Table 4 shows the abundance percentage of the molecules containing a stable isotope in the ¹³CO product led out from the tenth distillation column 10 when the apparatus is stable (during steady operation).

In addition, the power required to operate the apparatus was 450 kW.

TABLE 4
Molecule containing
stable isotope	Molecular weight	Abundance percentage[%]
12C16O	28	0.04
12C17O	29	0
13C16O	29	97.11
13C17O	30	0.15
12C18O	30	0.26
13C18O	31	2.44
Stable isotope	Atomic weight	Abundance percentage[%]
12C	12	0.3
13C	13	99.7

In Example 1, ¹³C could be enriched to a high concentration of 99% or more without isotope scrambling. In addition, in Example 1, since ¹³CF₄, which is inert and non-toxic, was used, no safety measures were required.
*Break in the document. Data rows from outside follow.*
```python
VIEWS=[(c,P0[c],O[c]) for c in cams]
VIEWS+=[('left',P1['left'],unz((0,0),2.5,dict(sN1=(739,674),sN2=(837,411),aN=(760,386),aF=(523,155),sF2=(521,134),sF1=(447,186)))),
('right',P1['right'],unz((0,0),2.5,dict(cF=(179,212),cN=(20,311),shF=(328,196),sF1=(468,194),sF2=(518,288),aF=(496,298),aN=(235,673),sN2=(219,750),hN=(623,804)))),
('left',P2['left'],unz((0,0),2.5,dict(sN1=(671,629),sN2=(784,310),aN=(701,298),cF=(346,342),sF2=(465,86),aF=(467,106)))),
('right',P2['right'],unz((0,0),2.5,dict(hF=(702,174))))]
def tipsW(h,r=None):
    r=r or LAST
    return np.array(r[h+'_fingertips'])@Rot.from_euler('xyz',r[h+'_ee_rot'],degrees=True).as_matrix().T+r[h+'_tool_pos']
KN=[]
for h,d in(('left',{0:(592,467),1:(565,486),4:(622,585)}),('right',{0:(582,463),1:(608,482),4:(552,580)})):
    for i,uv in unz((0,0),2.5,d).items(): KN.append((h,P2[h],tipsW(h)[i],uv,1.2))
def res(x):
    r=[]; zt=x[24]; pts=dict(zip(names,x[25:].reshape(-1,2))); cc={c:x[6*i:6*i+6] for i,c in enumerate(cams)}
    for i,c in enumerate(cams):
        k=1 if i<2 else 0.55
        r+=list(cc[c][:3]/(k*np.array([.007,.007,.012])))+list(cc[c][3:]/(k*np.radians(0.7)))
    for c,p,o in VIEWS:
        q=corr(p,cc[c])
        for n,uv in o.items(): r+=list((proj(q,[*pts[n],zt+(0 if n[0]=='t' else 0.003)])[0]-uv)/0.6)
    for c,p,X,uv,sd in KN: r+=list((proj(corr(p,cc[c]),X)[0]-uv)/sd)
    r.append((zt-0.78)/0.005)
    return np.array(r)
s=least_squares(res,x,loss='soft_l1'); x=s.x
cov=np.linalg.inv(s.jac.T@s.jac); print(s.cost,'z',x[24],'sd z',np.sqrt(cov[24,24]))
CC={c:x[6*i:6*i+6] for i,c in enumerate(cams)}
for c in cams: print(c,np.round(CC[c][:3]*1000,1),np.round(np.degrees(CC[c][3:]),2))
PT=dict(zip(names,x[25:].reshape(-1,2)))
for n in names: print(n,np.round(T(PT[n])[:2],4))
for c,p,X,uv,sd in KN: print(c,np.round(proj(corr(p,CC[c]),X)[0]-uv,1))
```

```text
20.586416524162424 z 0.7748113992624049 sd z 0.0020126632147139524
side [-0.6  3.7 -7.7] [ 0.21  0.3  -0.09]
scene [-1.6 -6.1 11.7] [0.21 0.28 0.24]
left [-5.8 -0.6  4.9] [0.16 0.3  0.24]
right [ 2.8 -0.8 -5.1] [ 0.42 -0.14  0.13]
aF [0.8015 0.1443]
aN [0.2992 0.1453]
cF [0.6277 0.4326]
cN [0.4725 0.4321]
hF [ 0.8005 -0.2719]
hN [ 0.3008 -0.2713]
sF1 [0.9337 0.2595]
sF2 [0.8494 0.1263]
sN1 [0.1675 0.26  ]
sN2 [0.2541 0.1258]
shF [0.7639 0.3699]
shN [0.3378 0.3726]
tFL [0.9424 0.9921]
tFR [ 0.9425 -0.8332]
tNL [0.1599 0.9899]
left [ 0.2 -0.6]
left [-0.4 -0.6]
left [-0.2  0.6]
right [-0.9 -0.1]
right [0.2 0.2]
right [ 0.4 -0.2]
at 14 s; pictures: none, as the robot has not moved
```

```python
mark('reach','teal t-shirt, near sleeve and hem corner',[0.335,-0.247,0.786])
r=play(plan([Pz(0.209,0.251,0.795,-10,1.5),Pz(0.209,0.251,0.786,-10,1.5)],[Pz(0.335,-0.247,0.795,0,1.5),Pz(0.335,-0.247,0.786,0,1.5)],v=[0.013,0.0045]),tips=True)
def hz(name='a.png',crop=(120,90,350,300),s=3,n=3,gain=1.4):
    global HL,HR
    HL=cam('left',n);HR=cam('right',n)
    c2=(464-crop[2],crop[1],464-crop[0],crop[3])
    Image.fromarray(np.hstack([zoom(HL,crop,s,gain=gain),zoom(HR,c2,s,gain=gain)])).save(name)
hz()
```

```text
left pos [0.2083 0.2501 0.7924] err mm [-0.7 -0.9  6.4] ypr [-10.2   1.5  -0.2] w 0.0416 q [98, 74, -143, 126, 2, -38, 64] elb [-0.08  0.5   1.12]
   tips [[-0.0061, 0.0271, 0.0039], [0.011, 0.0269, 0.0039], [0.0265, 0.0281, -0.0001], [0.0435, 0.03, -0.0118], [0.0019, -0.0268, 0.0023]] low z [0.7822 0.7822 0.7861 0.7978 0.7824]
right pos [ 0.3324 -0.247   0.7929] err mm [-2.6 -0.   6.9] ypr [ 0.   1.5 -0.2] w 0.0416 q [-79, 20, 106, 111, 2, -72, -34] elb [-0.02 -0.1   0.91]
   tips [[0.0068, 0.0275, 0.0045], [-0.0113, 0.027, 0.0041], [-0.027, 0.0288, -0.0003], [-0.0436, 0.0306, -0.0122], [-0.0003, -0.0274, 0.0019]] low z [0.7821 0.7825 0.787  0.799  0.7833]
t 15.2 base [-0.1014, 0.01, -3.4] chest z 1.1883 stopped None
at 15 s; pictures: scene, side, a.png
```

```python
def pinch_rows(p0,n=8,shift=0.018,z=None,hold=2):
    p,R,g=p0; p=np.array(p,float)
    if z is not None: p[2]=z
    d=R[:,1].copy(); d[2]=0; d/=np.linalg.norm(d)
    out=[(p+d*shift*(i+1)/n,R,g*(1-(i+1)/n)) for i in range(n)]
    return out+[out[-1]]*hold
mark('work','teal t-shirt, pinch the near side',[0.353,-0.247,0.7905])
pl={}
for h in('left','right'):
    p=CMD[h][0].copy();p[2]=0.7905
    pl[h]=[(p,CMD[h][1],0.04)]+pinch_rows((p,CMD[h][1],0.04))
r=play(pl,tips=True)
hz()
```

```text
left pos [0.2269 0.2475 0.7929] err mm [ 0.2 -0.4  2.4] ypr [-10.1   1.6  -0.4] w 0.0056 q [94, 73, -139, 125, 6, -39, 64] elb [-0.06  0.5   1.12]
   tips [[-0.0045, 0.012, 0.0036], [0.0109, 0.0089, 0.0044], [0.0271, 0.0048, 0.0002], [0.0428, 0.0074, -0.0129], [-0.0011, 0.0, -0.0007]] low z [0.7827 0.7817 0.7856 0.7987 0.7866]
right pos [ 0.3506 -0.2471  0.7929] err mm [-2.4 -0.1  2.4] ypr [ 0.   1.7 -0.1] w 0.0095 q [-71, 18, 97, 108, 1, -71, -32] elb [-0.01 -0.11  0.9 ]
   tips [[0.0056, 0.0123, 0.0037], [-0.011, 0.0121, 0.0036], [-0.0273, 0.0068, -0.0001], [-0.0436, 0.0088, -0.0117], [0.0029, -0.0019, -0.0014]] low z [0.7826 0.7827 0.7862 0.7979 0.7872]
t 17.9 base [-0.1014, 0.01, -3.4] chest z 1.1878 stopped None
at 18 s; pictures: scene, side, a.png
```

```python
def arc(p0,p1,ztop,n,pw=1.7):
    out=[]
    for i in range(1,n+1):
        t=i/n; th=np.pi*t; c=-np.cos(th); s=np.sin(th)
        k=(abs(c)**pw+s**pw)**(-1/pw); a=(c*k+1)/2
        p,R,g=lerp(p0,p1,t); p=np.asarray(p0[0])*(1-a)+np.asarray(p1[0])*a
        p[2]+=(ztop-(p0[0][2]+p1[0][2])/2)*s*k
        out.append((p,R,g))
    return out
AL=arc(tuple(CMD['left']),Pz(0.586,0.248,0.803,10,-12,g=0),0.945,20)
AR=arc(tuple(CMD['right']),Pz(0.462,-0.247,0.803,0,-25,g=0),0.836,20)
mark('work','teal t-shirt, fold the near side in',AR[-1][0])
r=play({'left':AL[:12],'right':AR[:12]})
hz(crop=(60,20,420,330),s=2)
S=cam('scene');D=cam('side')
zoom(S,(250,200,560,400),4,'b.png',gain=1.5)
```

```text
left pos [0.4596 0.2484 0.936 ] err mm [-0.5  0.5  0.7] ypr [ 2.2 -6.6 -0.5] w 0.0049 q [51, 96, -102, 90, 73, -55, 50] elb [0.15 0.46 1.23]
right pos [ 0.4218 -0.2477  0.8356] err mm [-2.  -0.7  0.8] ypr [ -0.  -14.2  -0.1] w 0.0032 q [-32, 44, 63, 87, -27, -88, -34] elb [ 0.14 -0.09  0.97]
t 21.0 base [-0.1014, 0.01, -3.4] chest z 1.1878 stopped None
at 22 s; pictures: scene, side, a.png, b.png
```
Therefore, in Example 1, compared with Comparative Example 1, the equipment cost could be greatly reduced.

Furthermore, in Example 1, the power required to operate the apparatus was almost the same as in Comparative Example 1, so the carbon stable isotope could be enriched to a high concentration of 99% or more at a lower cost than in Comparative Example 1.

INDUSTRIAL APPLICABILITY

The present invention can be used as a carbon stable isotope enrichment method for enriching carbon tetrafluoride (¹³CF₄) containing a stable isotope, which exist very rarely in nature by using a distillation apparatus for distilling a cryogenic fluid, wherein the distillation apparatus includes a group of distillation columns in which a plurality of distillation columns are cascaded.

EXPLANATION OF REFERENCE NUMERALS

• • 1 to n distillation column
  • 20 condenser
  • 21 reboiler
  • 22 isotope scrambler
  • 30 raw material feed line
  • 31 product line
  • 32 circulation line
  • 33 circulation line
  • 34 supply line (liquefied carbon tetrafluoride supply line, liquefied nitrogen supply line)
  • 35 supply line (gas carbon tetrafluoride supply line, gas nitrogen supply line)
  • 36 isotope enriched-gas lead-out line
  • 37 isotope enriched-gas return line
  • 100 carbon stable isotope enrichment apparatus
  • 200 enrichment apparatus for carbon tetrafluoride containing a stable isotope apparatus
  • 300 carbon monoxide stable isotope enrichment apparatus

Claims

1. A carbon stable isotope enrichment method including a distillation step of distilling raw material carbon tetrafluoride containing multiple types of carbon tetrafluoride containing a stable isotope in a distillation column group in which multiple distillation columns are cascaded, and enriching carbon tetrafluoride containing a stable isotope 13C.